More than 45,000 police have fanned out across Henan and Shanxi
provinces to crack down on instances of forced labor. The
investigation was prompted, in part, by an Internet campaign mounted
by hundreds of parents who said their children have been kidnapped
and sold to brickyard owners.
++++++++++++++++++++++++++++++++++++++++++++++++++++++++++++++++++++++
FORCED LABOR
. The News: Chinese police freed hundreds of forced laborers,
including dozens of children.
. The Trigger: An online campaign by parents who say their children
were kidnapped for work at brick kilns and coal mines apparently
prompted the government crackdown.
. What's at Stake: The Chinese government is trying to polish its
image with its own people and the world in the run-up to the 2008
Olympics in Beijing.Revelations about the extent of the abuses, which
have received wide coverage in state-owned newspapers and on
television news, come at a sensitive time for China's Communist Party
leaders, who are looking to polish the country's international image
ahead of next year's Olympic Games in Beijing.

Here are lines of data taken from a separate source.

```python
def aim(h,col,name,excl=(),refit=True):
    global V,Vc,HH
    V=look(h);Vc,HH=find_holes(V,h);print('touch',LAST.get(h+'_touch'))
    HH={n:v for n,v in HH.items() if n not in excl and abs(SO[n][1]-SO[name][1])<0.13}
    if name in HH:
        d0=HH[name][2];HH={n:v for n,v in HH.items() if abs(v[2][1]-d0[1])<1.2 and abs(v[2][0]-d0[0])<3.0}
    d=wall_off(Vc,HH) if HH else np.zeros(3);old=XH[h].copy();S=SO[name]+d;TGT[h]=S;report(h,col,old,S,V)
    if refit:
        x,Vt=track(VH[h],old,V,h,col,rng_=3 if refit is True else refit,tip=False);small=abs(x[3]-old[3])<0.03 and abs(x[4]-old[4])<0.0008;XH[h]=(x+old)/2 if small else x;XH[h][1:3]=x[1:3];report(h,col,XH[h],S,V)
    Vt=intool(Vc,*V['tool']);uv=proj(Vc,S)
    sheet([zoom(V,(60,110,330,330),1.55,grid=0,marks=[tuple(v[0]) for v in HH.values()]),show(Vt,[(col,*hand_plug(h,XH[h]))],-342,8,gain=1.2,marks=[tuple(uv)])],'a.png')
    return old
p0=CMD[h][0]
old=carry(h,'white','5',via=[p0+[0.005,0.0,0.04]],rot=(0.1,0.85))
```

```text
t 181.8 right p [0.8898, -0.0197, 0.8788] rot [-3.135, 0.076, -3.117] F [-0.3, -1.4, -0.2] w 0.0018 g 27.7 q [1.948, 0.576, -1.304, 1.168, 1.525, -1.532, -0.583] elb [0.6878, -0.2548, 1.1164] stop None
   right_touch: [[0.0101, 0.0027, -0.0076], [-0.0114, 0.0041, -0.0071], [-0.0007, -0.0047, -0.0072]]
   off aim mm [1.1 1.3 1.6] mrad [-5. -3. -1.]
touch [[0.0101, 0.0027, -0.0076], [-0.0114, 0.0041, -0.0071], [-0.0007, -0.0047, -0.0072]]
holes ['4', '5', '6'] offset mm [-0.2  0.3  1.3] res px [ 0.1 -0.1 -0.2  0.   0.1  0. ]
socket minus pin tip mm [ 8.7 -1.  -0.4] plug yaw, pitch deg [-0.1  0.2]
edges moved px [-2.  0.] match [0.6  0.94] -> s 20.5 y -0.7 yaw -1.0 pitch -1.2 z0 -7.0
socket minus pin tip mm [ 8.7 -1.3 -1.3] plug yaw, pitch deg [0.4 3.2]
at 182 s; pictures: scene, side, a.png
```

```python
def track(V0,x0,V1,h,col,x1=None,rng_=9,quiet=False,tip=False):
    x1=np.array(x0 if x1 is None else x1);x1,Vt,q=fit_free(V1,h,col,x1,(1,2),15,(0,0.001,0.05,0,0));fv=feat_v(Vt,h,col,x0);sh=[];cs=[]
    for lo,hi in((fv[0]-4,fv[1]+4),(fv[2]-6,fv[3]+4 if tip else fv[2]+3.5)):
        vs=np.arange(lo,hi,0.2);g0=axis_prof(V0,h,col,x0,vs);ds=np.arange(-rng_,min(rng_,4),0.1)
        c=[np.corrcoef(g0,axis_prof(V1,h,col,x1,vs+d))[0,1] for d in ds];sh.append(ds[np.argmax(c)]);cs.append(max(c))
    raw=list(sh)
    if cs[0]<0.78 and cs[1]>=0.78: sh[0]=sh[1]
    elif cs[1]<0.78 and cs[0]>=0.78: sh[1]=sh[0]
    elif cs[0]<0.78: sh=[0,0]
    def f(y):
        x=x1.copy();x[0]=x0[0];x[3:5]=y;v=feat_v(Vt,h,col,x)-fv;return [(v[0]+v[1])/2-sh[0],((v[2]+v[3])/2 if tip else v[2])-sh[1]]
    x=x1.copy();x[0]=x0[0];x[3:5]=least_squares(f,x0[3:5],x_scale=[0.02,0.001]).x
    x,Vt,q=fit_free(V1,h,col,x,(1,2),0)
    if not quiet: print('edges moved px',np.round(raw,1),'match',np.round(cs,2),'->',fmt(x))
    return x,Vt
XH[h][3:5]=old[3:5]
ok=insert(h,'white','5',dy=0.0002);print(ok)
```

++++++++++++++++++++++++++++++++++++++++++++++++++++++++++++++++++++++
This is the second time child labor has emerged as a national issue
in a week. Last weekend, unions and human-rights groups alleged that
some Olympic merchandise is being made by underpaid, underage
workers. The U.S. State Department, in its annual report on human
trafficking and forced labor this week, listed China on its "watch
list," saying Beijing isn't doing enough to stamp out the practices.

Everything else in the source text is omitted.